Pequeña Gigante.

 

¡Qué duda cabe! Carmen Romero se ha convertido en el personaje cultural del año. Habrá que inventar un Premio Altazor para la promoción cultural exitosa. El Festival Teatro a Mil es un modelo de gestión de masas convocadas por una noción balsámica de la puesta en escena, que ha sabido jugar a dos bandas: trae a Pina Bausch para satisfacer la demanda de radicalidad de la élite y produce a Royal de Luxe para conformar la desesperada demanda de maternación de las masas.

 

 

Su empresa es un éxito a tablero vuelto que dispone de los dos sitios emblemáticos de la representación teatral chilena: el Teatro Municipal y La Calle. Para el primero montó una obra que sanciona la memoria de la vanguardia. Para la segunda, montó una extensión popular de Coppelia, en ralenti. El título del ballet de referencia sirve de fondo para comprender el terror arcaico que produce la versión criolla del “viejo del saco”. Este malestar sería condensado en la muñeca gigante y traspasado a los agentes de masas y guardias que hacían amago de contenerla, usando la ciudad como escenografía de intervención. Todo calzaba.

Incluso, daba para pensar que la obra había sido contratada por el Ministro Espejo, con el objeto de preparar simbólicamente a los usuarios para el inicio de operaciones del Transantiago. Toda esa escenografía frente a La Moneda, construida con buses amarillos y taxis básicos estaba destinada a servir de monumento fúnebre temporal del antiguo sistema de transporte.

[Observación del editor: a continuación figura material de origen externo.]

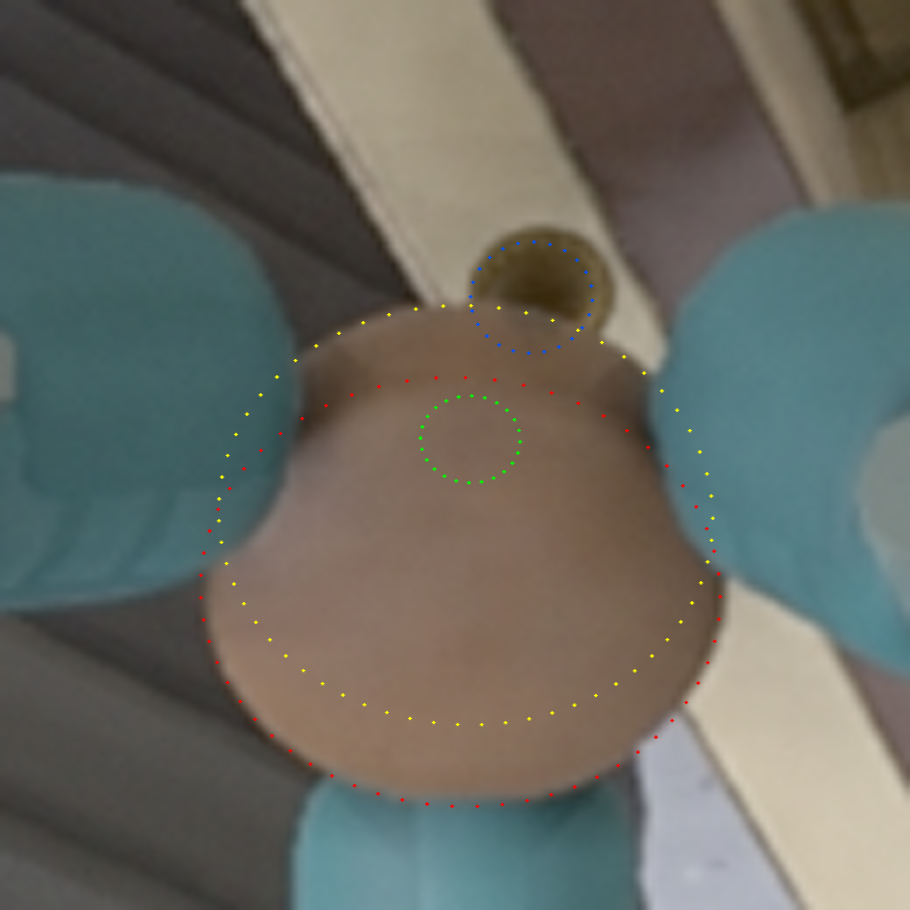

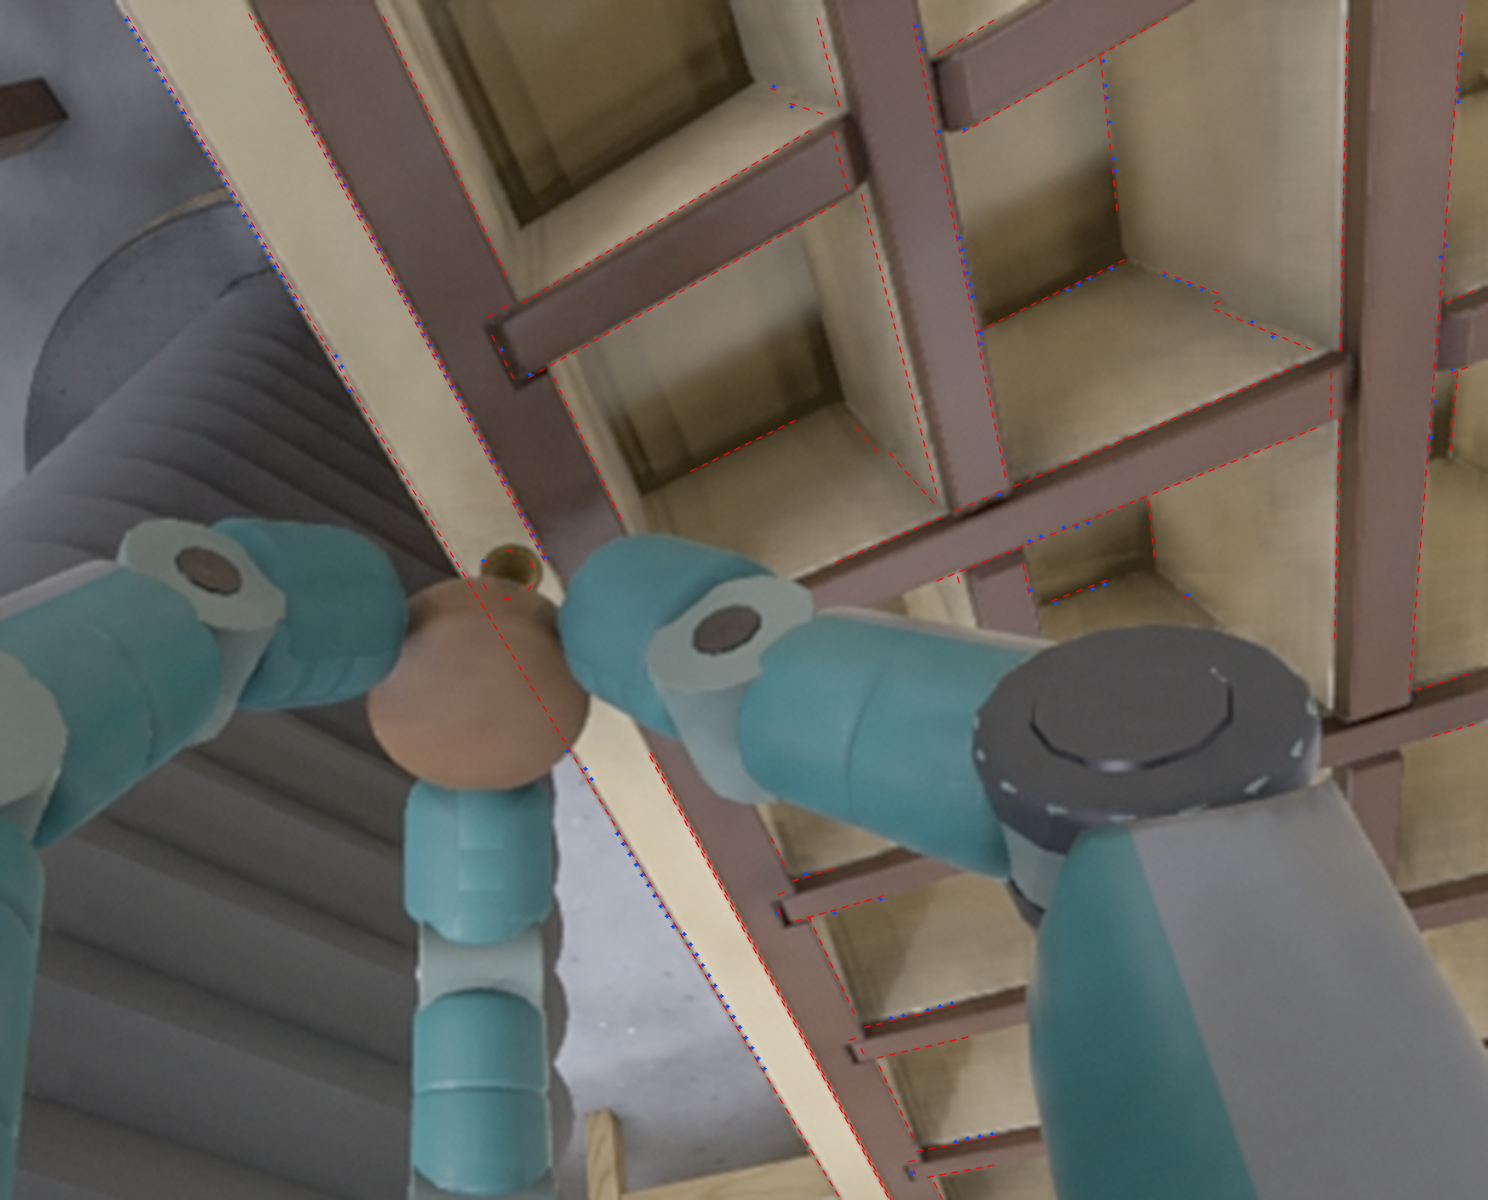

Carmen Romero aspiraba a más: el Rinoceronte y la Pequeña Gigante eran el modelo ampliado de la política chilena. Primero viene la energía ciudadana que, en un momento determinado alguien considera que se des-madra, para que aparezca la mecánica simple del desvío de atención y reconduzca esa energía desviada hacia donde tiene que estar: a la zaga de la gran conducción.

La gran lección que la gestión cultural de Carmen Romero debía entregar, como agente de prevención social del gobierno, era una fábula anticipativa para calificar todo “pingüinismo” posible, como Rinoceronte; de modo que la autoridad quedara siempre ocupando el rol de la Pequeña Gigante (Sic).

La radicalidad de Carmen Romero es haber traído una comparsa que hace visible el manejo de la marcha de la Pequeña Gigante. Algo así como poner en evidencia las bambalinas de la política de gestión. Eso es abiertamente irruptor, ya que delata el mecanismo de marcha. Lo importante, en la gestión del material, no era el movimiento efectivo del “autómata”, sino la puesta en evidencia de aquello que la hacía caminar: el dispositivo de liliputienses y el “gran motor” de la historia infantil; a saber, la grúa móvil.

Los liputienses manejan los hilos. Estaban sacados de una ilustración de cuentos de Grimm, pero andaban con bototos. El “autómata” articulado avanzaba de acuerdo a la disposición de los funcionarios. Es una metáfora, digo, del avance del gobierno. Los liliputienses como funcionarios son la condición de su movilidad. Llevan puesta la ropa de unos “valet de chambre”, pero calzan bototos. Lo que ha sido llevado a las calles no es más que el monumento estival al funcionariato cuyo trabajo consiste en transformar en rinoceronte toda demanda pública.

El público se reconoce por su desesperado deseo de estar en primera fila. Y luego, por su conformidad para esperar, ¡que la Pequeña despierte! Hay que convenir en que Carmen Romero ha logrado que la propia Presidenta de la República participe en la obra de teatro que reproduce la retórica visual de su mandato. No se había visto nada semejante. Este es el poder de la política como teatralización de la prevención de riesgos.

Hay que ubicar el origen de Royal de Luxe en las experiencias francesas de las “fiestas foráneas” y de los espectáculos circenses y de saltimbanquis que se convirtieron en una línea de subvenciones del Ministerio de Cultura francés. Esta es una invención de la política de subsidios, destinada a sostener experiencias de teatro de calle con sentido carnavalesco, en un marco de regulación social socialdemócrata.

En este sentido, Carmen Romero ha logrado encarnar lo que se debe esperar como sinónimo de cultura y gobierno. El Festival Teatro a Mil señala una vara muy alta al modelo de los “carnavales culturales”. Ha logrado convertirse en el límite de lo esperable, en cultura, de este gobierno. Ha retenido, incluso, el alcance de la propia política del CNCA, mediante una operación exitosa de manejo blando de la energía de masas. ¡Qué más se podía pedir!